Back when my children refused all things chunky we ate a lot of applesauce. They liked it with cinnamon sugar sprinkled on top, and who was I to refuse? Apples and cinnamon are a taste sensation!

In the fall I made “cinnamon cake,” an applesauce cake with just the slightest hint of spice. It was usually pronounced edible, although not as good as plain vanilla cake… (And I could forget about using chopped apples or toasted nuts!)

Today we are living proof that grown-up kids develop grown-up tastes, and I no longer have to hide my ingredients and think up creative names for our food! But we still love applesauce…

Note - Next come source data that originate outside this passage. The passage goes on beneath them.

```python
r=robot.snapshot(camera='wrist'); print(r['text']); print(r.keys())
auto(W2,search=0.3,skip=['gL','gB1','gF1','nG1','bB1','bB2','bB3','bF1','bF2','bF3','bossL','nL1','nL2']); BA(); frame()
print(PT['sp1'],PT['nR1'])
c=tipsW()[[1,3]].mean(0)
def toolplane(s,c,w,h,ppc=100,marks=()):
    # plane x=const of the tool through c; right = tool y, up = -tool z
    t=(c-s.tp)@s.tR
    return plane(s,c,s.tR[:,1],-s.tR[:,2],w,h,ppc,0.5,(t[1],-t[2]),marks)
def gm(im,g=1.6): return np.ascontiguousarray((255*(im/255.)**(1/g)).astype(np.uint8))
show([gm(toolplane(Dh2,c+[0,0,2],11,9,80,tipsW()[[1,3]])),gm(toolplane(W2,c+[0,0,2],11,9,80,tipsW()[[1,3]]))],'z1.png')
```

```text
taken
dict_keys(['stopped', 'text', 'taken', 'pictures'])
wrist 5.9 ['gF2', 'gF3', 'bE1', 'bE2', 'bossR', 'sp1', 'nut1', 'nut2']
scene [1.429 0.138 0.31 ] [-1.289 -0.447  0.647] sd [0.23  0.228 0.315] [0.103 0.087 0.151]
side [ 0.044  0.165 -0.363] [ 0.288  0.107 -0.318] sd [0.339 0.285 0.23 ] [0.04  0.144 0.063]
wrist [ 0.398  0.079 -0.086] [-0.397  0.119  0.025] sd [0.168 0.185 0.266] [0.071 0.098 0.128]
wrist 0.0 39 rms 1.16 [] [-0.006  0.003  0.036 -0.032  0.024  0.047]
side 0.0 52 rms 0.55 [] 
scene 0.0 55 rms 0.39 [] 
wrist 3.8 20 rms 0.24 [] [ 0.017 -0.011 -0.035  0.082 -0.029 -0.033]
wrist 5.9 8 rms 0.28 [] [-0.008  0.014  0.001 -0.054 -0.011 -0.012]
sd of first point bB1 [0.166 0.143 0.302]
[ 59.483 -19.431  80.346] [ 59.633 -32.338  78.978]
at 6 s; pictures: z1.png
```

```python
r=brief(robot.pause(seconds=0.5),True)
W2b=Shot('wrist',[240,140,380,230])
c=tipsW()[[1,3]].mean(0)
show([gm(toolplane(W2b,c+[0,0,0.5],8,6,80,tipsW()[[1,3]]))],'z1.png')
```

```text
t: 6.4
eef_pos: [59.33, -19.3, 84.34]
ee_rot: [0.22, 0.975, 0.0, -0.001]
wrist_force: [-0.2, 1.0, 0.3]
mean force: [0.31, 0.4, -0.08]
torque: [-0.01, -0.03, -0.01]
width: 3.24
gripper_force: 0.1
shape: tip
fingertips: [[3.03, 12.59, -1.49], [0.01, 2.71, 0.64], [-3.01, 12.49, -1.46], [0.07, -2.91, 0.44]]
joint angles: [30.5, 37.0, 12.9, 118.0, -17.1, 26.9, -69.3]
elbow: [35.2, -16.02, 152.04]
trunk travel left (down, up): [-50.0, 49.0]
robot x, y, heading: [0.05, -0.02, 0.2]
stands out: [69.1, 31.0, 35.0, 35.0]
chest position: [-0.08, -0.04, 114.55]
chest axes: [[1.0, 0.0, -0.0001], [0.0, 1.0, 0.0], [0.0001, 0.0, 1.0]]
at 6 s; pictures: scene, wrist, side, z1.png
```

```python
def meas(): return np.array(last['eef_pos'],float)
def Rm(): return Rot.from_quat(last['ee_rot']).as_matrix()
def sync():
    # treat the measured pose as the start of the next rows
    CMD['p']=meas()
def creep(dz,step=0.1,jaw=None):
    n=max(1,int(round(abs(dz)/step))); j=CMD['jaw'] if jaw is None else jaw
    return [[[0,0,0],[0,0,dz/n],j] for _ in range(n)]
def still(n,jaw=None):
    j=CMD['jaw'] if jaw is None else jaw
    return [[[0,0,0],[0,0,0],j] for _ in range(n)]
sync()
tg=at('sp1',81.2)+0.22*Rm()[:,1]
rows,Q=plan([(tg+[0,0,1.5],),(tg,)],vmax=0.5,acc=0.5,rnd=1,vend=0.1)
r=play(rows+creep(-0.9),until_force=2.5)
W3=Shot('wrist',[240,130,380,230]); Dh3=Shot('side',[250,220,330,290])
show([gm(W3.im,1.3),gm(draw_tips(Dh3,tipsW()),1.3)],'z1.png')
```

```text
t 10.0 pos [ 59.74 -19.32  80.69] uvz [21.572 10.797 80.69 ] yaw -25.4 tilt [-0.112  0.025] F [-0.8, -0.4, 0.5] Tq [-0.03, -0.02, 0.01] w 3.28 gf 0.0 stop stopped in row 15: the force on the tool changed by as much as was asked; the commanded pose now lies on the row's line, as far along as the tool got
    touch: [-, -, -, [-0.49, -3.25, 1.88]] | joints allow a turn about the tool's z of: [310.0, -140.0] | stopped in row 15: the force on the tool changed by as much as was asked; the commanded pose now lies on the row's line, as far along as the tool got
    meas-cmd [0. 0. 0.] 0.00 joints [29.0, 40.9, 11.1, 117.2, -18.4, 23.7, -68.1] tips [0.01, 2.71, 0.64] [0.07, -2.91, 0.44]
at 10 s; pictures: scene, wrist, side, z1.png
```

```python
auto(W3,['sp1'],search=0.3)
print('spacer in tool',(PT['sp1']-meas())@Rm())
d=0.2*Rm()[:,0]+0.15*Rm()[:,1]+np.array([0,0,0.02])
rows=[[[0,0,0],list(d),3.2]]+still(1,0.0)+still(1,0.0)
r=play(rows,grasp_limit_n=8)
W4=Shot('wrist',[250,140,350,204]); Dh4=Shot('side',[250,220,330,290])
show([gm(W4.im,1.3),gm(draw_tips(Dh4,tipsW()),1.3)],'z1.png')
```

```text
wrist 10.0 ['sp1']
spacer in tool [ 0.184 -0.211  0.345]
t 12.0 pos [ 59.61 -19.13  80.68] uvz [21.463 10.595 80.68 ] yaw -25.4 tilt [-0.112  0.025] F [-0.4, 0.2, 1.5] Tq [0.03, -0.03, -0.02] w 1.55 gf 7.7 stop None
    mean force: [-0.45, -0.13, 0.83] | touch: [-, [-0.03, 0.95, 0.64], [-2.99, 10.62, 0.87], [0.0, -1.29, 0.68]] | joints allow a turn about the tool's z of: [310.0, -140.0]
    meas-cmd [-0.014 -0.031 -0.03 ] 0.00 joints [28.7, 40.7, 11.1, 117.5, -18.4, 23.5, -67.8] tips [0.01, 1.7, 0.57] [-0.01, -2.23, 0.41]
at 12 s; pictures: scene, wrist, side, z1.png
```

This is a cake you want when the weather feels like fall and nothing will do but warm spice and soft crumb. The freshly toasted nuts and caramel sauce are a bonus, but not at all necessary.

Gather Up:
2 cups flour
2 teaspoons baking powder
½ teaspoon baking soda
½ teaspoon salt
¾ teaspoon cinnamon
½ teaspoon ginger
1/8 teaspoon ground cloves
1 stick unsalted butter, room temperature
1 cup brown sugar
1 teaspoon vanilla
2 large eggs, room temperature
1 ½ cups applesauce
½ cups toasted chopped nuts, pecans or walnuts

For Caramel Glaze:
½ cup unsalted butter
1 cup brown sugar
¼ cup milk

Preheat oven to 350 degrees. Butter an 8 inch square pan.

Whisk together flour, baking powder, baking soda, salt and spices.

Beat butter, brown sugar and vanilla in an electric mixer at high speed until pale and fluffy, scraping down bowl several times, about 3 minutes.

Add eggs one at a time, beating well after each addition.

Beat in applesauce.

At low speed mix in flour mixture until just combined.

Fold in nuts gently if using.

Spread batter evenly in pan and bake until golden and a toothpick comes out clean, 40 – 45 minutes.

Cool in pan 15 minutes then turn onto rack to cool completely.

To make glaze, melt butter in a small saucepan. Add brown sugar and milk. Boil over low heat for 2 minutes, stirring constantly. Set aside to cool and thicken slightly. Pour over cake and pass extra sauce for serving.

Adapted from a recipe on gourmet.com.